2016年7月11日〜15日の5日間、ベルギーのルーヴェン (Leuven) にあるルーヴェン・カトリック大学 (Katholieke Universities Leuven, KU Leuven)にて20th Conference of the International Linear Algebra Society (ILAS2016) が開催された。最寄りのルーヴェン駅は、ブリュッセル国際空港から電車で約15分であり便利な立地であった。
ルーヴェンの街は市庁舎や教会など歴史的な建造物が多く、会場となったルーヴェン・カトリック大学は700年の歴史をもつそうだ。市中には大学が多く、アパートメントの前に並ぶ自転車は学生街ならではの風景かもしれない。
今回のILAS2016は、Plenary Lecture 9件、Mini Symposium 32セッション、Contributed talk 20セッションで構成されており、400件近くの講演がパラレルで行われた。プログラムの詳細は会議ホームページに委ねることにして、会議名の通り線形代数を軸として、数値解析から行列理論、グラフ理論までバラエティに富んだ内容であった。
著者は最近、totally nonnegative (TN) 行列の逆固有値問題に取り組んでおり、幸運にもtotal positivityのMini Symposiumで講演をする機会をいただいた。講演後、オーガナイザーであるレジャイナ大学 (University of Regina) のFallat教授やコンスタンツ工科経済造形大学 (Hochschule Konstanz Technik, Wirtschaft und Gestaltung, HTWG Konstanz) のGarloff教授の研究グループから有益な情報をいただくことができ、著者にとって大変有意義な会議となった。
同セッションでは、TN行列の固有値計算法で知られるサンノゼ州立大学 (San Jose State University) のKoev教授などの講演もあったが、中でも、サハンド工科大学 (Sahand University of Technology) のGhanbari教授による講演が興味深かった。連続可積分系であるToda flowの拡張として階段行列と対応する連続力学系を考えると、その系が時間発展において行列のTN性を保存する、という内容であった。他のMini Symposiumでは、グラフに対する逆固有値問題など、日本では聞くことのできない話題に触れることができたのも収穫であった。
また、ILAS2016ではソーシャルパックが非常に充実しており、ウェルカムパーティやカンファレンスディナー、エクスカーションの他に、フレンチフライやBBQなどのランチも提供された。世界遺産であるベギン会大修道院跡 (Groot Begijnhof) に隣接しているFaculty Club Leuvenで行われたカンファレンスディナーでは、ルーヴァン・カトリック大学 (Université catholique de Louvain) のVan Dooren教授のHans Schnizer Prize 授賞式が行われた。

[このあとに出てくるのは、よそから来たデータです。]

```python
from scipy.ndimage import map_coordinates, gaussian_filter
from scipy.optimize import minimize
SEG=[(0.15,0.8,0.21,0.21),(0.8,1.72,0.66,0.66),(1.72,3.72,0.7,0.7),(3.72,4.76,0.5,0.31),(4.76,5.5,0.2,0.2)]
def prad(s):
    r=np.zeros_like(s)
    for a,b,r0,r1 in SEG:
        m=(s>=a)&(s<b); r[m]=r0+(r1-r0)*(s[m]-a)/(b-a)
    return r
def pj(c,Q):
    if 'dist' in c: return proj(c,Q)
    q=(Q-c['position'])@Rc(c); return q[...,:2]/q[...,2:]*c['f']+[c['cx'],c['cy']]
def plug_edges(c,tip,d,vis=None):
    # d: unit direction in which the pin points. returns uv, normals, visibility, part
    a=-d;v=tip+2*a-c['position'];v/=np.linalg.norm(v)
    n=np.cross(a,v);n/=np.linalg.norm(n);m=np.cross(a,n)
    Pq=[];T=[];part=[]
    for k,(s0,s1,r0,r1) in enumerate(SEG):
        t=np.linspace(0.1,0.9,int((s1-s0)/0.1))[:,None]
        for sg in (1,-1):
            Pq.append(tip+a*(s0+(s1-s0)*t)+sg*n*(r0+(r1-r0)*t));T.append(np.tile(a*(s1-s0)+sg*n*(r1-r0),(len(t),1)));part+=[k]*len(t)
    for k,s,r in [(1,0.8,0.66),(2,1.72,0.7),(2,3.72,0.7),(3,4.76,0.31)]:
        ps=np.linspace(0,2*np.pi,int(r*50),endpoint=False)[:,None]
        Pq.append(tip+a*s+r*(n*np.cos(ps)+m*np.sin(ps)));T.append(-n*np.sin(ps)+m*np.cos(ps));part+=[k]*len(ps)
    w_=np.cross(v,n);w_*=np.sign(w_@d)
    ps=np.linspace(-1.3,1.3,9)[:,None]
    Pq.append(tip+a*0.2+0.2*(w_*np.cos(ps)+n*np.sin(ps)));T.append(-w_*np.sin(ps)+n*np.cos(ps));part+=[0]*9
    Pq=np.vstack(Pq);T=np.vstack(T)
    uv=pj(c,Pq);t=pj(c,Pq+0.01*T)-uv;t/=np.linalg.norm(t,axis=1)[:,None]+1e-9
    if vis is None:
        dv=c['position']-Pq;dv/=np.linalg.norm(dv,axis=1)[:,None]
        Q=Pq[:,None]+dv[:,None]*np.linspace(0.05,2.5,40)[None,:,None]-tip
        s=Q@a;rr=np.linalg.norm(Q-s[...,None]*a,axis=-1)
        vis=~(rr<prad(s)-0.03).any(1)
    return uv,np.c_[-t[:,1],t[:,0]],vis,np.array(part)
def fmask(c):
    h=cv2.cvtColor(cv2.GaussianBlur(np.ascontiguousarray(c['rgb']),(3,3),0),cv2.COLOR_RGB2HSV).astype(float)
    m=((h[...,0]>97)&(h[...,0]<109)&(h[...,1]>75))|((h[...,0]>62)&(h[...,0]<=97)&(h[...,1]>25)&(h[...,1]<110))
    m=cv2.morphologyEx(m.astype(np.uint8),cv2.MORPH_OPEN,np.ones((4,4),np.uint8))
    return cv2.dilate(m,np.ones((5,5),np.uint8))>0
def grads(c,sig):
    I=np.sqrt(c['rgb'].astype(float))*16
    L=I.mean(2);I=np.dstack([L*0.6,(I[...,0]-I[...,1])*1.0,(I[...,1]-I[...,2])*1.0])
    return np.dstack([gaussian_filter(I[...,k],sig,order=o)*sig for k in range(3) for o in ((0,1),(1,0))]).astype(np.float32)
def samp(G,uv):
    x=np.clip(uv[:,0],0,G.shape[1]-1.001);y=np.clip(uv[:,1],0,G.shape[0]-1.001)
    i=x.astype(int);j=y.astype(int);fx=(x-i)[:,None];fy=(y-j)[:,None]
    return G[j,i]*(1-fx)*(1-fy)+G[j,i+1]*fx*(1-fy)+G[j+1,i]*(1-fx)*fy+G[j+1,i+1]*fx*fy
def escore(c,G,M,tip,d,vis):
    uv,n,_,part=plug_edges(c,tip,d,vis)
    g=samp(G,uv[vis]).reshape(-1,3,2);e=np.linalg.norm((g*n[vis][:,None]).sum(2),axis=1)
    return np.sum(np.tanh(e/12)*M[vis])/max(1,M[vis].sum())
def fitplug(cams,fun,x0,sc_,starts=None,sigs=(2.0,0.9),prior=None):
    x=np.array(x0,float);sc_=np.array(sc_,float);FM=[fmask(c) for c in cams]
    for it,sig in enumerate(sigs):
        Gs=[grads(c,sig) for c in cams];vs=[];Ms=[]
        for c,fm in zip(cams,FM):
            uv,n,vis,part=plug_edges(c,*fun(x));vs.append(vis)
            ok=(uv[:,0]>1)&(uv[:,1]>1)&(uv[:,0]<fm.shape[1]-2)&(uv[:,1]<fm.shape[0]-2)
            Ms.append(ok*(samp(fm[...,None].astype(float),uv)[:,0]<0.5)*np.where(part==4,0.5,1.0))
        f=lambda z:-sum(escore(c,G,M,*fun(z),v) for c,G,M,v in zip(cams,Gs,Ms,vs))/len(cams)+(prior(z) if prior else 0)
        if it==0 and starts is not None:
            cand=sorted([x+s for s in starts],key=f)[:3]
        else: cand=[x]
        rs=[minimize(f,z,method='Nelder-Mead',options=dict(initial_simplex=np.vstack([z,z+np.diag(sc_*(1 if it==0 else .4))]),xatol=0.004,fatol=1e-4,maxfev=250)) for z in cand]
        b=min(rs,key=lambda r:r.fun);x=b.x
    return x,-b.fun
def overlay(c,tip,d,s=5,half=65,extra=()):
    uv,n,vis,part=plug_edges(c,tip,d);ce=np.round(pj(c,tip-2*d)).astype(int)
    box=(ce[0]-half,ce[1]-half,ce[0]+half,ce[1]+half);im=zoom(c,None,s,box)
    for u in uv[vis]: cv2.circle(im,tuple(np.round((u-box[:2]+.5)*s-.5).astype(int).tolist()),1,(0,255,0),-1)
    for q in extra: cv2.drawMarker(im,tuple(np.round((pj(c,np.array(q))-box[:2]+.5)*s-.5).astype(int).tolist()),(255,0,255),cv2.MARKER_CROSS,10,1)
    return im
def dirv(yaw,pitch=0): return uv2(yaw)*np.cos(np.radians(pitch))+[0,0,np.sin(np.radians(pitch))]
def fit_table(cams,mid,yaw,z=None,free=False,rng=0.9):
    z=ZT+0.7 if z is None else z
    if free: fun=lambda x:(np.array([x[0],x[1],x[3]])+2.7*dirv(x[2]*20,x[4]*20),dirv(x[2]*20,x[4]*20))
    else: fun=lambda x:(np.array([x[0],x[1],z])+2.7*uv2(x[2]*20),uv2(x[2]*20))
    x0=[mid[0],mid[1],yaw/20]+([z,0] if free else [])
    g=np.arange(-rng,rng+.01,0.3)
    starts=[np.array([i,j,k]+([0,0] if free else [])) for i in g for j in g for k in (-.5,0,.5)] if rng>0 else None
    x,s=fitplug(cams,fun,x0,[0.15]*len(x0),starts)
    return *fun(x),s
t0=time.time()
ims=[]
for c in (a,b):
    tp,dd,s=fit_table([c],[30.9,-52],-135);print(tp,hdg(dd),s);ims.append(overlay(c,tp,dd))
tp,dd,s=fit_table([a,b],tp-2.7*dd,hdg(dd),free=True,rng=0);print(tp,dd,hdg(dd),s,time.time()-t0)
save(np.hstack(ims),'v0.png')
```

授賞式後、ワシントン州立大学 (Washington State University) のWatkins教授のスピーチが30分程続き笑いが起きるなど和やかなひとときを過ごした。

alt="カンファレンスディナーの様子"
カンファレンスディナーの様子

次回のILAS2017は2017年7月24日から28日までアメリカのアイオワ州立大学 (Iowa State University)で開催予定である。今回は滞在中にフランスでテロ事件が発生し緊張が走った。次回以降のILASが平和に開催されることを願ってやまない。